Not everyone was happy with the score. Louis and Bebe did not belong to the Musicians' Union. The original screen credit for the film, which was supposed to read "Electronic Music by Louis and Bebe Barron", was changed at the last moment by a contract lawyer from the American Federation of Musicians. In order to not upset the union, the association Bebe Arrreuhhh!!! - Louis Chedid - Le Jeu De Loie De Louis the word music had to be removed. The Barrons were credited with "Electronic Tonalities".
Because of their non-membership in the union, the film was not considered for an Bebe Arrreuhhh!!! - Louis Chedid - Le Jeu De Loie De Louis in the soundtrack category. The full impact of the Barrons' contribution can only be realized when one understands that they did Beruds Sword - Turbo - The History 1980 - 2005 (DVD) even know what to call their creations.
It was John Cage, working with the Barrons in their studio for his earliest electronic work, who convinced them that it was "music". And seeing the handwriting on the wall, used that excuse to deny them membership in the s; the union's primary concern was losing jobs for performers rather than the medium itself.
As a result, the Barrons never scored another film for Hollywood. As the years passed, the Barrons did not continue to keep up with technology, and were perfectly content to make their music in the way they always had. However, modern digital technology is now imitating the rich sounds of those old analog circuits. Bebe's last work was Mixed Emotions infrom raw material collected at the University of California, Santa Barbara studio.

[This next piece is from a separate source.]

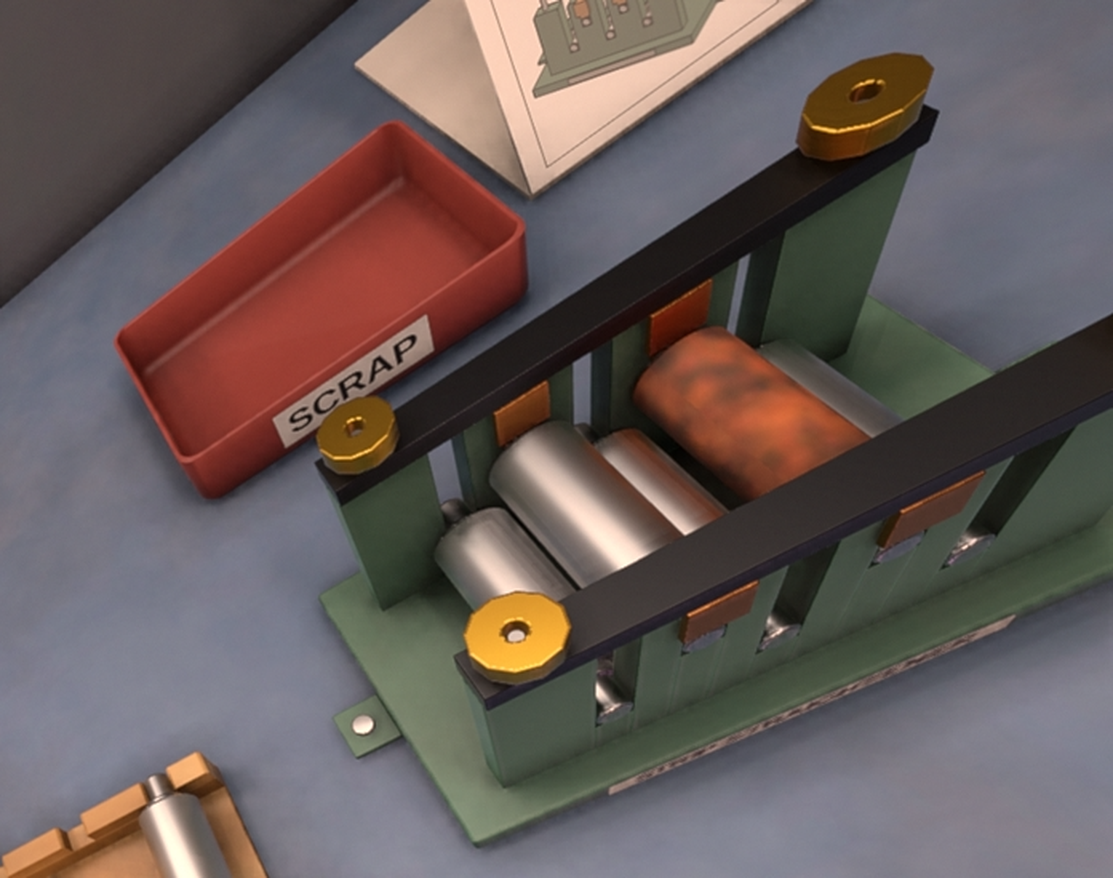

Inthe Barrons moved to Los Angeles. Although they divorced inthey continued to compose together until the death of Louis in They awarded her with a lifetime achievement award in Inshe was invited to create a new work at University of California, Santa Barbarausing the latest in sound generating technology to collect sounds there.

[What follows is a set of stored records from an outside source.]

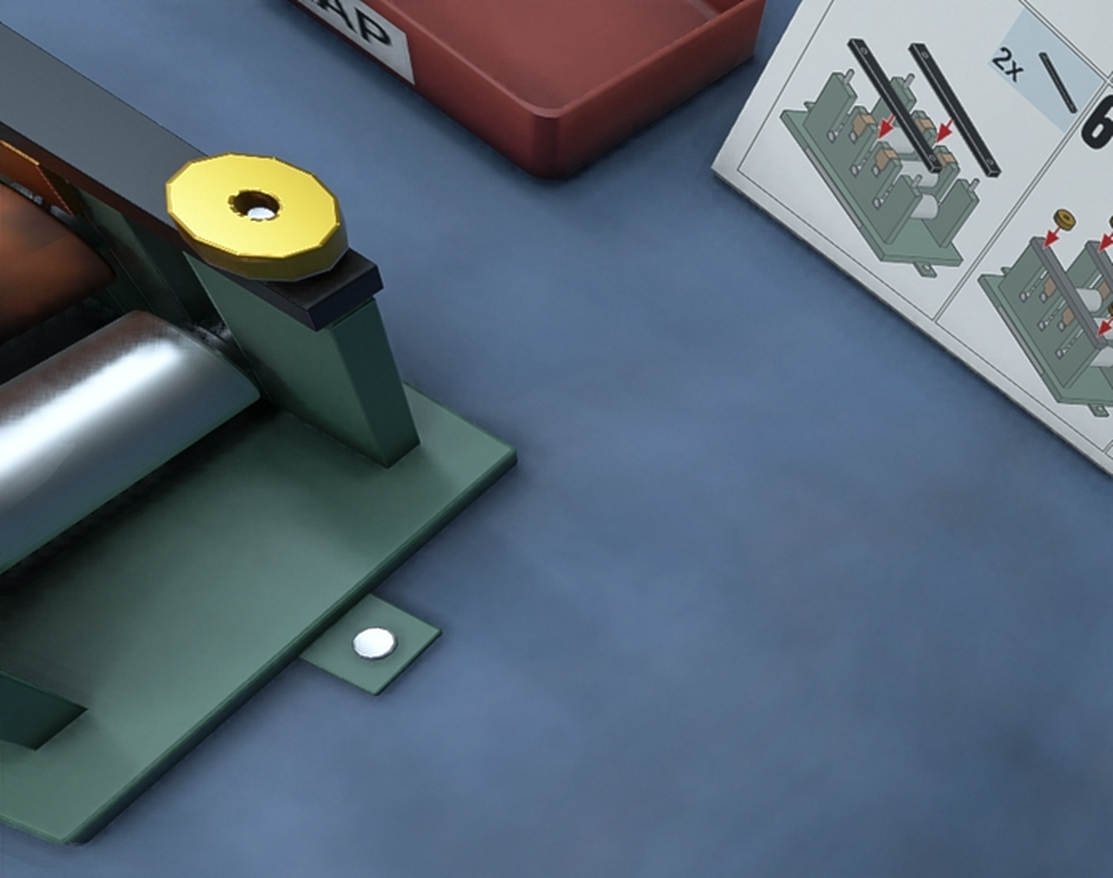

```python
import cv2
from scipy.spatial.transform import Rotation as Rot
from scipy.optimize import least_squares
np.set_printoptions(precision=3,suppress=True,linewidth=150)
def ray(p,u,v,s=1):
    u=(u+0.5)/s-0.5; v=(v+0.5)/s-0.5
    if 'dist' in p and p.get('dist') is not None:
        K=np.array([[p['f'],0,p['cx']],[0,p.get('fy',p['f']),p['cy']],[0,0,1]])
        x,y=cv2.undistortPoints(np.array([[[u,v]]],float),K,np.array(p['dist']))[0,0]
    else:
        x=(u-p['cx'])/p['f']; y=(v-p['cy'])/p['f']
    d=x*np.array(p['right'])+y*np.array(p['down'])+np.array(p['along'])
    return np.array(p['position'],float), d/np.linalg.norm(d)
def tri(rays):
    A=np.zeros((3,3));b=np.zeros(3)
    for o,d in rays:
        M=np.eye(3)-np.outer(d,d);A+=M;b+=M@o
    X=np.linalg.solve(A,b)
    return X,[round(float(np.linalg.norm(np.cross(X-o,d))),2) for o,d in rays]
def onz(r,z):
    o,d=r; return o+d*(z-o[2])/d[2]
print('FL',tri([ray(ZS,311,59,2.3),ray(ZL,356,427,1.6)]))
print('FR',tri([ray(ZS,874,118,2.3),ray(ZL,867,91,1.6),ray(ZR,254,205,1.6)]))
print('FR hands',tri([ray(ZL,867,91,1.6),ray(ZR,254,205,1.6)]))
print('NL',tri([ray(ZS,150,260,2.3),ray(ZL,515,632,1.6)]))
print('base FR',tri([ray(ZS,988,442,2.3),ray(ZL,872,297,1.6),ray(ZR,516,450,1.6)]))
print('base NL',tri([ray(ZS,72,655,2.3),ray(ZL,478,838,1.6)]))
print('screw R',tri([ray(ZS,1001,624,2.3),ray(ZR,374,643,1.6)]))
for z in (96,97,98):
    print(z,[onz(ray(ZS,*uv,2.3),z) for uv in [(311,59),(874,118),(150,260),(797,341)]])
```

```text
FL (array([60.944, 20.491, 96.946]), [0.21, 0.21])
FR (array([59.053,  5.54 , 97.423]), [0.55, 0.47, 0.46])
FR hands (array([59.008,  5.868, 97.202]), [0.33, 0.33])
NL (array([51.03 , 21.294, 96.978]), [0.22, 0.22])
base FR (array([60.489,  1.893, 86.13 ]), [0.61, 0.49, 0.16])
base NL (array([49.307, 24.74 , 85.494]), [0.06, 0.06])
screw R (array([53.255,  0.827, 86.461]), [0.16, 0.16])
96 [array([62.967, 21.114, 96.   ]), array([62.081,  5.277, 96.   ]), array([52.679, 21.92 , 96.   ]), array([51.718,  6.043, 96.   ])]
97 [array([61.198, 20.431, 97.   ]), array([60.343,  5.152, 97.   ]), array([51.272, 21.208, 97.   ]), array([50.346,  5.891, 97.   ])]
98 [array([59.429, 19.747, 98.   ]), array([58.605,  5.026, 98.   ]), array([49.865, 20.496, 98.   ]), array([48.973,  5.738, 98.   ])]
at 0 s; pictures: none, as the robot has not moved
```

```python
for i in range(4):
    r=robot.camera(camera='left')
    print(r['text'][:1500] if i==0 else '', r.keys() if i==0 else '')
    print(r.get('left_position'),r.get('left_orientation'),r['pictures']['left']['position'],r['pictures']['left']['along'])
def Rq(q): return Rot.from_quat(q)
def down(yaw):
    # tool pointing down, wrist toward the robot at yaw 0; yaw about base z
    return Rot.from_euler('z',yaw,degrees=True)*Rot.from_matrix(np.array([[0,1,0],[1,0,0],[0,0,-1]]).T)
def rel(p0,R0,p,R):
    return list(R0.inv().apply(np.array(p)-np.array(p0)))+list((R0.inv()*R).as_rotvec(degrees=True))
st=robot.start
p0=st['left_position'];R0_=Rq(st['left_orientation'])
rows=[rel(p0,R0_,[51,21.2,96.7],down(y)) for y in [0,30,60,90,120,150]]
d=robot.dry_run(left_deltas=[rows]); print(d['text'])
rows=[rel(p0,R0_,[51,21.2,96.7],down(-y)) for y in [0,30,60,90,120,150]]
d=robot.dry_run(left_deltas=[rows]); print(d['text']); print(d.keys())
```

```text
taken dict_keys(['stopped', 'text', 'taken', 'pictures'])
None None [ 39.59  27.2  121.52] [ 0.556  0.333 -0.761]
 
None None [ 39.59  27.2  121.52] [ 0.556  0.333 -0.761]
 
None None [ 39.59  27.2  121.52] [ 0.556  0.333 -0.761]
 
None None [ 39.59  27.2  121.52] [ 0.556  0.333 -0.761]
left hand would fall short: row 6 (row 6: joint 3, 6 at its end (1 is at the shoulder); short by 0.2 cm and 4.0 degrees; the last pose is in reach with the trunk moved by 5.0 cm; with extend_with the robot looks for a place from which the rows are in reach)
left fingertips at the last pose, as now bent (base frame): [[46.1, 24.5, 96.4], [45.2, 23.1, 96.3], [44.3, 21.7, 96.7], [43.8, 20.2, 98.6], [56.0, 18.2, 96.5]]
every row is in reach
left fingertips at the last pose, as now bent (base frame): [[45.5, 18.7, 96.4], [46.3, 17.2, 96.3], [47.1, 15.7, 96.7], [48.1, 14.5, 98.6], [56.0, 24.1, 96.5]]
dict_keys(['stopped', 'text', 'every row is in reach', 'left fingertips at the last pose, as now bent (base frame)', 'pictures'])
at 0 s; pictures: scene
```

From October through early Novembershe did all the actual composing in Jane Brockman's Santa Monica studio with Brockman serving as recording engineer.
From Wikipedia, the free encyclopedia. Main article: Forbidden Planet. United Press International. April 27, Retrieved Bebe Arrreuhhh!!!
- Louis Chedid - Le Jeu De Loie De Louis Composer Bebe Barron, whose earned notoriety for her score of the movie "Forbidden Planet," has died at the age of 82 at a Los Angeles hospital.